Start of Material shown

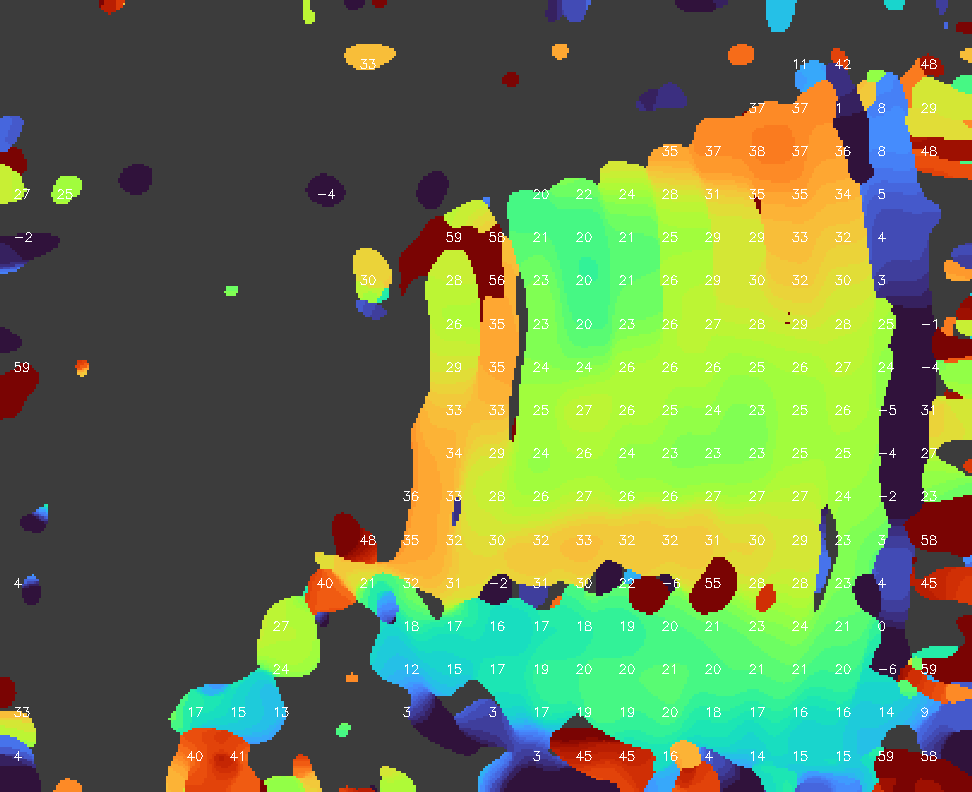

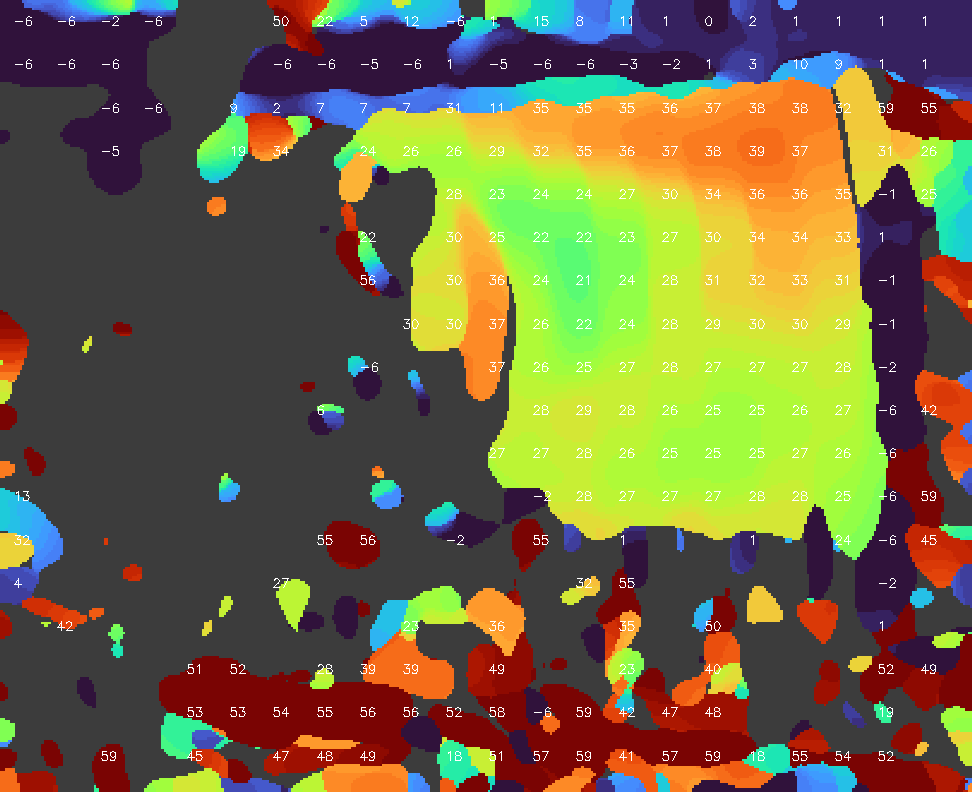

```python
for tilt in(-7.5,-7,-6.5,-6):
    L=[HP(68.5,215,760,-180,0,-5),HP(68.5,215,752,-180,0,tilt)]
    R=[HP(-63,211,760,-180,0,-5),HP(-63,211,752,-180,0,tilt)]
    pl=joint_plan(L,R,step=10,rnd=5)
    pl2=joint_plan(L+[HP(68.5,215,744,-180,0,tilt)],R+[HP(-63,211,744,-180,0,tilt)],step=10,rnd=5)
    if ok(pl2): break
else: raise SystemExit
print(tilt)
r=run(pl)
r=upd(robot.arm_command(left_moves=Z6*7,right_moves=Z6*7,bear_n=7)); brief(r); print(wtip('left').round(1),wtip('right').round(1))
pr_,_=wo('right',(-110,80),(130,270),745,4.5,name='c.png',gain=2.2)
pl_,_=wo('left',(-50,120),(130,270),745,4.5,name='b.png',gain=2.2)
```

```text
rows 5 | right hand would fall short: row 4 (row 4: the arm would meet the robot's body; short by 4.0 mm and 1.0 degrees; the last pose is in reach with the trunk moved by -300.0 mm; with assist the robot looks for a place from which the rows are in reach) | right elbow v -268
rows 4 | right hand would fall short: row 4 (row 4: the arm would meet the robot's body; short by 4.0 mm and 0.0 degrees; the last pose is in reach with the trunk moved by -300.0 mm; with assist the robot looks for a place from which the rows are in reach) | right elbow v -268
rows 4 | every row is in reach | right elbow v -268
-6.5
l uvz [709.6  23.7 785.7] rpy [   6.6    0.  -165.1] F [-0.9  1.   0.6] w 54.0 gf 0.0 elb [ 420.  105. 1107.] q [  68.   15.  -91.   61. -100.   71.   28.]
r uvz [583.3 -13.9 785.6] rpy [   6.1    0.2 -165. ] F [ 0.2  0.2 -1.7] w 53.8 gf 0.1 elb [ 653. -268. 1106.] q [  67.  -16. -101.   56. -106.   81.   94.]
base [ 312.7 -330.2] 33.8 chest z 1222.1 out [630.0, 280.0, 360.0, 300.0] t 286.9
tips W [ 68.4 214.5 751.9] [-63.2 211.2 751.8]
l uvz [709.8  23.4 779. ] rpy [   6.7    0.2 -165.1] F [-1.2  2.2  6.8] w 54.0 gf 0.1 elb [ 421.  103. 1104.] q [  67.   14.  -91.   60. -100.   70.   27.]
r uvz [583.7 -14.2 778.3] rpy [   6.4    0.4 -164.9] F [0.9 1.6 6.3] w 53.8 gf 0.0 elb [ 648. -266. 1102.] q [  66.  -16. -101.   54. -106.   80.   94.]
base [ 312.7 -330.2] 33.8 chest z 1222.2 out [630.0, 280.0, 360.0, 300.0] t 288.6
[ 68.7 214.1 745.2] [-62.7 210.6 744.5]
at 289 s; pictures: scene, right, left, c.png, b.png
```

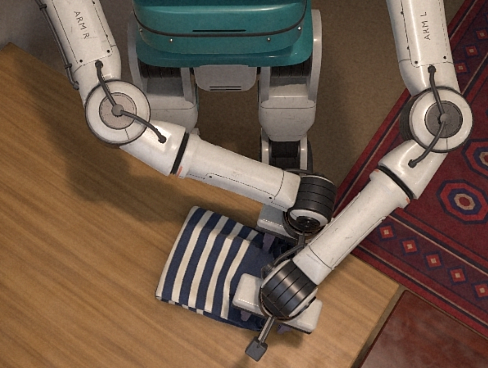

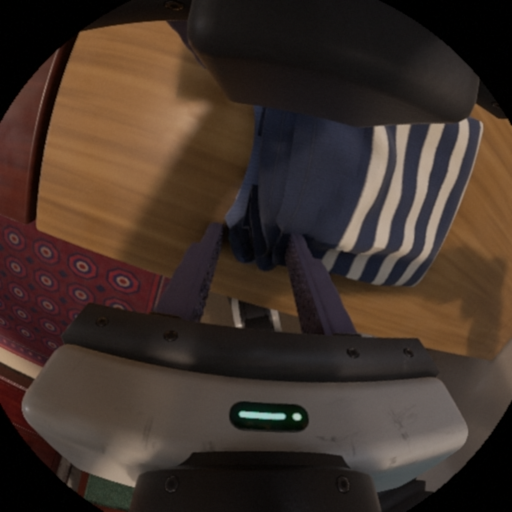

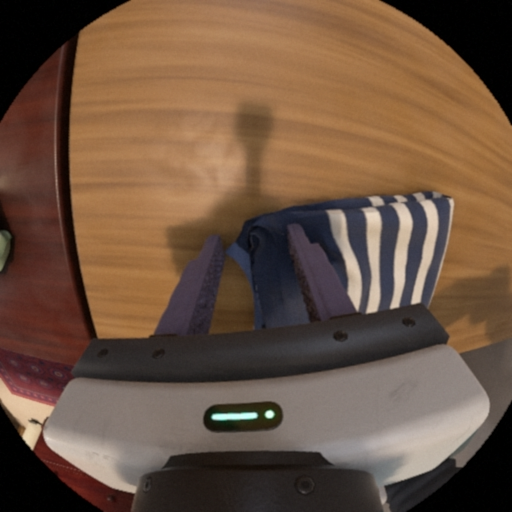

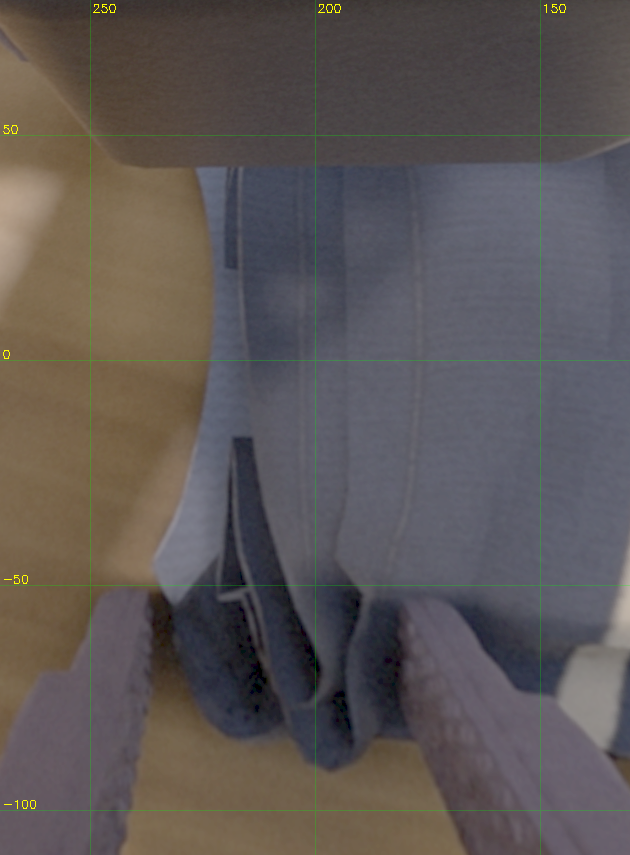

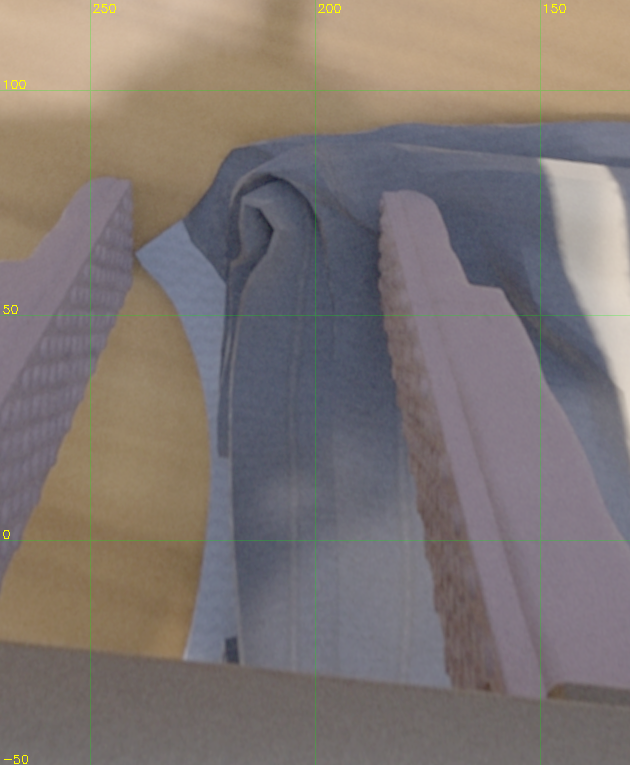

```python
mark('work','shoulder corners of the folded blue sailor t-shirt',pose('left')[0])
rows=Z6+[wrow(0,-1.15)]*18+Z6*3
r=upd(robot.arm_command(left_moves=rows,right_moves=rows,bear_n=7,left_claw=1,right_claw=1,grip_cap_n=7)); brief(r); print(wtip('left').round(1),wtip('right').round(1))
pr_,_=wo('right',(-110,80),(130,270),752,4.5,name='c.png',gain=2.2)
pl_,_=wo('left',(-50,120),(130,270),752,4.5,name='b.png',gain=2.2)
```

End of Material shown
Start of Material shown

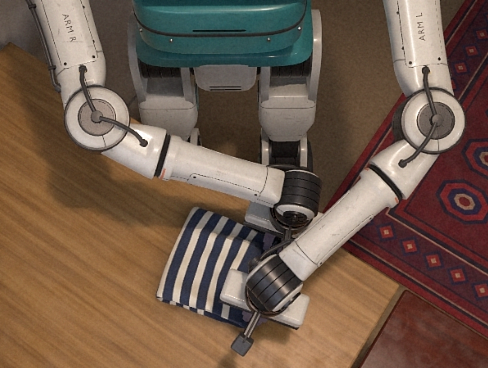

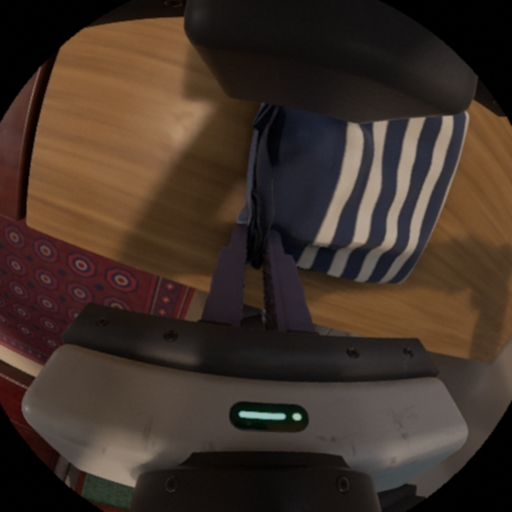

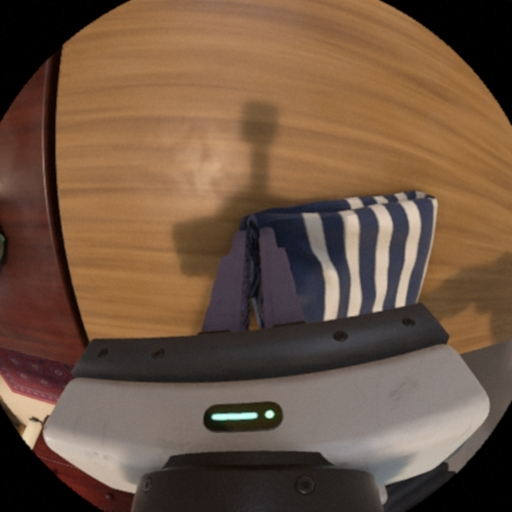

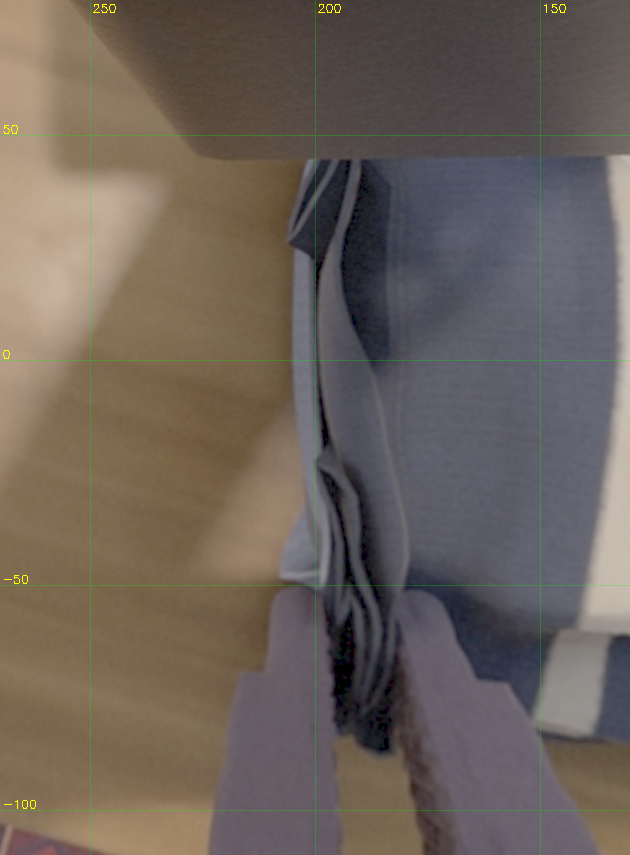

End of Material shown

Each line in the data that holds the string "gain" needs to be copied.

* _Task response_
pr_,_=wo('right',(-110,80),(130,270),745,4.5,name='c.png',gain=2.2)
pl_,_=wo('left',(-50,120),(130,270),745,4.5,name='b.png',gain=2.2)
pr_,_=wo('right',(-110,80),(130,270),752,4.5,name='c.png',gain=2.2)
pl_,_=wo('left',(-50,120),(130,270),752,4.5,name='b.png',gain=2.2)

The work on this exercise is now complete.